◇関西学生野球連盟春季リーグ第2節2回戦 立命大6―5近大(2026年4月12日 甲子園)

 関西学生野球の春季リーグ第2節2回戦が12日に行われ、立命大が近大にサヨナラ勝利を飾って白星発進を決めた。

 今秋ドラフト候補に挙がる最速151キロ左腕の有馬伽久(4年)は、1回4失点で降板。被安打3、4与四球と本調子とは程遠い姿に片山正之監督は「左手人差し指に豆ができ、いい状態になる前に試合を迎えることになった。それでも、うちのエースですから。初戦はエースでいこうと思った」と説明した。

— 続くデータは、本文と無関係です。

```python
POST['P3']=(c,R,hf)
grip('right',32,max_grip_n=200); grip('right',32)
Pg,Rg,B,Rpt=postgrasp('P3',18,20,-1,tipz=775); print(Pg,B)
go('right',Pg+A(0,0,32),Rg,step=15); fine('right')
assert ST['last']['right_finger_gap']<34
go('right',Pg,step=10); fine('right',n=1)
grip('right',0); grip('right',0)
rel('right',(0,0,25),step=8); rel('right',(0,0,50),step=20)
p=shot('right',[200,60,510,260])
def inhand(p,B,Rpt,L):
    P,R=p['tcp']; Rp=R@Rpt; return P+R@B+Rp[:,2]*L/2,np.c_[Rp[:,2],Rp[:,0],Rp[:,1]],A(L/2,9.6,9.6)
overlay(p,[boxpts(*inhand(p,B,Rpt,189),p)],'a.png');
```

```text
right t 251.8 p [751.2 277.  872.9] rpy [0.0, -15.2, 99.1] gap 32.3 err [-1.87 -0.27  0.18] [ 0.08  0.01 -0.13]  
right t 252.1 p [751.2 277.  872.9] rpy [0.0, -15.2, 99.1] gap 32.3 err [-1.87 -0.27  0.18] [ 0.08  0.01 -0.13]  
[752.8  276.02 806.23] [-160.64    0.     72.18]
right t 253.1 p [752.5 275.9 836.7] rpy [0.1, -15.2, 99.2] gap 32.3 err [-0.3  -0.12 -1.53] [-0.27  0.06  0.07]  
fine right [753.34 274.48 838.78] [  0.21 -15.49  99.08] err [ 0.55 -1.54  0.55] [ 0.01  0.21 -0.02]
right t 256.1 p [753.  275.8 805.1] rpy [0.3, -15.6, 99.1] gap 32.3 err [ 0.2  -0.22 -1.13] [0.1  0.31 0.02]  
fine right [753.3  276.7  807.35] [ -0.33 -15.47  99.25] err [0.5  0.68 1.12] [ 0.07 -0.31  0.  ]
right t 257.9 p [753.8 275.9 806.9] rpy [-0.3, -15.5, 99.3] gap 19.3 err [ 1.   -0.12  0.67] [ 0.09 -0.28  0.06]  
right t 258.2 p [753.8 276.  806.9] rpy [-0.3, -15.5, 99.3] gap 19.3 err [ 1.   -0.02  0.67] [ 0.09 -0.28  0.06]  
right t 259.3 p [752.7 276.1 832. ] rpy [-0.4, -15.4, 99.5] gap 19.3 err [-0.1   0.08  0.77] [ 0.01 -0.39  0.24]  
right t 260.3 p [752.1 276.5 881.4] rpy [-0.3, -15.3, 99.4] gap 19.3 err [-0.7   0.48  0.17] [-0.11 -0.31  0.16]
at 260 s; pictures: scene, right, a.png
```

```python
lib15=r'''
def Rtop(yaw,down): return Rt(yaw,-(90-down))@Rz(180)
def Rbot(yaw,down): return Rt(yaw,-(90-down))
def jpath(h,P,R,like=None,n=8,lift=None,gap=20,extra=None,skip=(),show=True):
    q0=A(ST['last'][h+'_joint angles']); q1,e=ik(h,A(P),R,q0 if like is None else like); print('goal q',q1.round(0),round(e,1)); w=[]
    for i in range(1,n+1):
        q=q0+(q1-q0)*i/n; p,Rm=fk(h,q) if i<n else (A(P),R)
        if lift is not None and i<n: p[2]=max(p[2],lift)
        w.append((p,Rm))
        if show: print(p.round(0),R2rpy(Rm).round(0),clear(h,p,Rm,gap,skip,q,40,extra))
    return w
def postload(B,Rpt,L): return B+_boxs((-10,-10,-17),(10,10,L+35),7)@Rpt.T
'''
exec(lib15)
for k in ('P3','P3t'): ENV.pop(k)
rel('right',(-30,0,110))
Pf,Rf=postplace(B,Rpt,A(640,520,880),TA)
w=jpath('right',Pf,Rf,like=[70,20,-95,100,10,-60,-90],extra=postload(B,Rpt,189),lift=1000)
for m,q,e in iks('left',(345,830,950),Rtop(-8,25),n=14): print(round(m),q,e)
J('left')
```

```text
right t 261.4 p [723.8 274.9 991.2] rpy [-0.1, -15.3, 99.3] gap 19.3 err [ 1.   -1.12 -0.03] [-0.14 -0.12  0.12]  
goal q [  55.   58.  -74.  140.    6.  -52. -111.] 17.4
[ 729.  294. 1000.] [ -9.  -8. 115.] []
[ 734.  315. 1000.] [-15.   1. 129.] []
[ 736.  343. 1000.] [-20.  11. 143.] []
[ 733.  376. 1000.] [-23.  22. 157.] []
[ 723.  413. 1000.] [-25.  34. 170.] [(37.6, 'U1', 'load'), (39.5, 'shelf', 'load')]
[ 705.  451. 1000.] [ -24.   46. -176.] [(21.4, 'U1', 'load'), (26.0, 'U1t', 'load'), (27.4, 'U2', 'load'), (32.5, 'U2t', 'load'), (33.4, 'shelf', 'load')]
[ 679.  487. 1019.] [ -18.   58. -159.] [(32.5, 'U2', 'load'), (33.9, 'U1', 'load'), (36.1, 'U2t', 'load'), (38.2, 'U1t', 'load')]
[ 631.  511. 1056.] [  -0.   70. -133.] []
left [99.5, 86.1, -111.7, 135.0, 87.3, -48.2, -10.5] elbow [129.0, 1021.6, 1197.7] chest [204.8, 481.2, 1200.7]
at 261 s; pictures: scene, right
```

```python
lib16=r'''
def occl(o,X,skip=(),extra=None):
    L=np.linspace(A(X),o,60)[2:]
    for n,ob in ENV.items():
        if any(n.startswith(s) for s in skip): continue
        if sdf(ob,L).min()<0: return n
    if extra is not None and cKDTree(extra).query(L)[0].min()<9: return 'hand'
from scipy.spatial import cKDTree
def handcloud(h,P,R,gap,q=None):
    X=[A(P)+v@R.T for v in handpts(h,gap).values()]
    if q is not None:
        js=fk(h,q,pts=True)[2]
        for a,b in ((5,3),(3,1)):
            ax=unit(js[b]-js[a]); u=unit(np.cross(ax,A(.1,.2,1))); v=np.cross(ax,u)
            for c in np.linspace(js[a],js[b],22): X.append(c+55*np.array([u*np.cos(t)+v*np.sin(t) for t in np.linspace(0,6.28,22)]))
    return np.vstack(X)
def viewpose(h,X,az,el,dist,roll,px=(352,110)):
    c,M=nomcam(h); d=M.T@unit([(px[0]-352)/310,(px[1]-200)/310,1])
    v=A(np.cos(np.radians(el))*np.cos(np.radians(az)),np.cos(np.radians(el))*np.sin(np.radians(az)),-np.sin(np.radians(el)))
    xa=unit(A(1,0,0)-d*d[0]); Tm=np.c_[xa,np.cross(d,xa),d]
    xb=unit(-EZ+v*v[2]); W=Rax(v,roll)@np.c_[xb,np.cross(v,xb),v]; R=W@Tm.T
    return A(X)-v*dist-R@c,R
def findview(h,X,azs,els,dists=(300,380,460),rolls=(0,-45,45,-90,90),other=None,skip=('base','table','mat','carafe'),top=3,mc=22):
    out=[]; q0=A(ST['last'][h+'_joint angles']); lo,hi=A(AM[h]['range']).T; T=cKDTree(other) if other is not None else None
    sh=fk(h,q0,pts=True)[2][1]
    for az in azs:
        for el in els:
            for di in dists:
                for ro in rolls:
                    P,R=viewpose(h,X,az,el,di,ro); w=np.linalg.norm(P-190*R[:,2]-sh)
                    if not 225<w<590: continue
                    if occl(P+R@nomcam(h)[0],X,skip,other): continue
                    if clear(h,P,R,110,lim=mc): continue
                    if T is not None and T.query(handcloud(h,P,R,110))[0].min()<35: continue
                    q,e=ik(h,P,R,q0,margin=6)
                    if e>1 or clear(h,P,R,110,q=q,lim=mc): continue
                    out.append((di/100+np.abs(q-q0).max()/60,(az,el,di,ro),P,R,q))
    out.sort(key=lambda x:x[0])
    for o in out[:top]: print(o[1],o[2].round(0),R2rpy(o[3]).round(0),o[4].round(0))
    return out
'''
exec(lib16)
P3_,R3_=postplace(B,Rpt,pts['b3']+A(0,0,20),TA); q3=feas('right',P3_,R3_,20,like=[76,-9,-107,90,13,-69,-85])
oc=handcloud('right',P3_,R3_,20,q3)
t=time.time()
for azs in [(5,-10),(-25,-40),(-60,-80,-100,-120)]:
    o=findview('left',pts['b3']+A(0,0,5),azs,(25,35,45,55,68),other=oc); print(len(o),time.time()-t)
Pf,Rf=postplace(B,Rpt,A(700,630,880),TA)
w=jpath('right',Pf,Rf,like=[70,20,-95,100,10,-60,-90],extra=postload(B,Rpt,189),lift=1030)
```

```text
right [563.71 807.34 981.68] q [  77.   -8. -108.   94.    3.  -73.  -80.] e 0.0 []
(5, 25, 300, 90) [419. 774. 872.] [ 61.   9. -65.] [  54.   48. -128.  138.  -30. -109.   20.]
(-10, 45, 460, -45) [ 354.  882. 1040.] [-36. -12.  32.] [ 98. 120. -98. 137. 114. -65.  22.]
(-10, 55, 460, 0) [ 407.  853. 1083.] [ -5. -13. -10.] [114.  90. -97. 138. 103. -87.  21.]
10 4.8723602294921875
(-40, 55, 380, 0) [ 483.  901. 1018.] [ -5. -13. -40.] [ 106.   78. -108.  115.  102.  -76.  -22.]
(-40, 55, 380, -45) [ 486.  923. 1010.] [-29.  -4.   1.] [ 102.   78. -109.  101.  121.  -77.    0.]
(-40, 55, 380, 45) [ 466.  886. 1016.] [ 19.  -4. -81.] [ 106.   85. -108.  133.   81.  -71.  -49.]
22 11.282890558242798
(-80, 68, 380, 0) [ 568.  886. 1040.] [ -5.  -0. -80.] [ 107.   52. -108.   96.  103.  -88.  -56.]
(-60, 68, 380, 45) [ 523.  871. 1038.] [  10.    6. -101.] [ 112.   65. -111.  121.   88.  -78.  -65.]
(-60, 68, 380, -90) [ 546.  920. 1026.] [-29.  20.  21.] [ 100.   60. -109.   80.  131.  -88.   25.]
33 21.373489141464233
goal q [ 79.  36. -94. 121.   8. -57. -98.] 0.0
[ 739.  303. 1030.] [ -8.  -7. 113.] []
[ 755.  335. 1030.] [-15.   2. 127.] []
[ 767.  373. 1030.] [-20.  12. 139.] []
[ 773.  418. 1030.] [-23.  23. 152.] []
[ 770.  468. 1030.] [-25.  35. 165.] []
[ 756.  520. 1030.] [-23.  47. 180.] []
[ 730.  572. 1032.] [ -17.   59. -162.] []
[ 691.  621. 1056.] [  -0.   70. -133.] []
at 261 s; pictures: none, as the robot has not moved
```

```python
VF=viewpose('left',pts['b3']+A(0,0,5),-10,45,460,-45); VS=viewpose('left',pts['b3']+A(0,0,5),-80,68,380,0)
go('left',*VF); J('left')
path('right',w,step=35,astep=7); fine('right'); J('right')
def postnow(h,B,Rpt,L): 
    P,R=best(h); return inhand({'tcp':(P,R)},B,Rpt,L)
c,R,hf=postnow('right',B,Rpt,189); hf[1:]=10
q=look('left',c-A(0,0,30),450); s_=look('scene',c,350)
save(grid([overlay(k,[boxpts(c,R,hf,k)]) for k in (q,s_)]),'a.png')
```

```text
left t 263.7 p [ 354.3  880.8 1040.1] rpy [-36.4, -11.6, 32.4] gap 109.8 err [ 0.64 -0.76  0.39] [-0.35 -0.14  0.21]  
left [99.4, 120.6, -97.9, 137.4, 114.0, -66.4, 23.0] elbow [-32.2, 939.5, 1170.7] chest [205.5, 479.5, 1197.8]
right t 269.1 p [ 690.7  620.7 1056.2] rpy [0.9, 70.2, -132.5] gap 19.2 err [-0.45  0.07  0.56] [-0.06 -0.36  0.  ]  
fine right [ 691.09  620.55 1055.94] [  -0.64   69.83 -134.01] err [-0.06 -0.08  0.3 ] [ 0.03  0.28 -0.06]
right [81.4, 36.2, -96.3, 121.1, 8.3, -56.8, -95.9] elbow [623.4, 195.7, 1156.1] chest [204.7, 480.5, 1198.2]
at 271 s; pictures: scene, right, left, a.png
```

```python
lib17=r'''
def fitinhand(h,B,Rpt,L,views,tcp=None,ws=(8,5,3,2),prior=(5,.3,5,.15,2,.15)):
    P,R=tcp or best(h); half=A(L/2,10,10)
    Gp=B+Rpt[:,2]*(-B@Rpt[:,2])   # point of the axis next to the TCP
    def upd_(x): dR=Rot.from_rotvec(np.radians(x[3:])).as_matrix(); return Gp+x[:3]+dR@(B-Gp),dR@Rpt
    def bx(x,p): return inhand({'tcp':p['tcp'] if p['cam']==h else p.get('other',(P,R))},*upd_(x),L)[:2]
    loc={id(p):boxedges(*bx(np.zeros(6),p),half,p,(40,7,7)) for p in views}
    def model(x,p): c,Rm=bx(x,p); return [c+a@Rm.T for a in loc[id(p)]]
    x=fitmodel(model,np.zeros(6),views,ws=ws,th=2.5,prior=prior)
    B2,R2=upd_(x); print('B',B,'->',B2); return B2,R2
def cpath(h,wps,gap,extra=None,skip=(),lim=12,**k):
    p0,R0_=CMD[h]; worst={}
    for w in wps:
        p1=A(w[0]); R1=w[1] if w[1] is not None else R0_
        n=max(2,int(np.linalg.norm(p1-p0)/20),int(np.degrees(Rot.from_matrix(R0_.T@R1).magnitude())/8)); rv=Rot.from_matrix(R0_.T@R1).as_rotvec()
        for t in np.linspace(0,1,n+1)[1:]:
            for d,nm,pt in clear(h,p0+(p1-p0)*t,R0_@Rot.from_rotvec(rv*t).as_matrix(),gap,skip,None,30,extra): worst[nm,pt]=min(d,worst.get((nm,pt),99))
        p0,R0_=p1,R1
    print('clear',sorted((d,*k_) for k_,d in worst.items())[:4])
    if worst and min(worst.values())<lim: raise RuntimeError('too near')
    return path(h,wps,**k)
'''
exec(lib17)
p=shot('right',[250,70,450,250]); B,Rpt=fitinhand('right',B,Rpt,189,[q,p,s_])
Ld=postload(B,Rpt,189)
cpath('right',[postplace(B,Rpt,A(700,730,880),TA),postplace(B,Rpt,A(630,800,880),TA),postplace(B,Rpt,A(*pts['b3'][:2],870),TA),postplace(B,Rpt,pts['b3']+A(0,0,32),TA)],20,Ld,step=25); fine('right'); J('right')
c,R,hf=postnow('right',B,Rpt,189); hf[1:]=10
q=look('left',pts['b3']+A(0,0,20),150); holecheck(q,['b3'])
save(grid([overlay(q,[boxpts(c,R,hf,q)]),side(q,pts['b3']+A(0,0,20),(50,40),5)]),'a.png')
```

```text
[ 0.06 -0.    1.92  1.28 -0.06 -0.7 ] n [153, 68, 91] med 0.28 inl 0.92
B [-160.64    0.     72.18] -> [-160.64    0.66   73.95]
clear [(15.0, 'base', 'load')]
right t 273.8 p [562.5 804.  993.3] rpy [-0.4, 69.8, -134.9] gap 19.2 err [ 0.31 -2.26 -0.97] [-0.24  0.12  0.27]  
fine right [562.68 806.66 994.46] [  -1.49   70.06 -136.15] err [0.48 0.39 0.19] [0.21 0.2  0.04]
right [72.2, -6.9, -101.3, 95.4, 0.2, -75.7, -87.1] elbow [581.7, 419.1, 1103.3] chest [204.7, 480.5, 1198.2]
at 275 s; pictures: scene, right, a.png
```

 今季開幕前に左手指に豆ができ、練習試合では最長5回しか投げられなかった。万全の調整とは言えない状況でも、有馬は「いい準備をしてきたつもり。自分が重圧や緊張感に負けただけ。自分自身の力がなかった」と一切言い訳しなかった。

 相手先発の近大・宮原廉(4年)との今秋ドラフト候補対決に、甲子園にはNPB11球団のスカウトが集結。好投でのアピールとはならずも、春初戦から高い注目度を伺わせた。

 ◇有馬 伽久(ありま・がく)2004年(平16)7月29日生まれ、奈良県田原本町出身の21歳。小1から平野パイレーツで野球を始め、中学は田原本中の軟式野球部に所属。愛工大名電(愛知)では2年秋から背番号1を背負い、甲子園には2年夏と3年夏の2度出場。立命大では1年春にリーグ戦初登板。3年秋の明治神宮大会では大会記録となる10者連続三振を達成。50メートル走6秒3。1メートル75、80キロ。左投げ左打ち。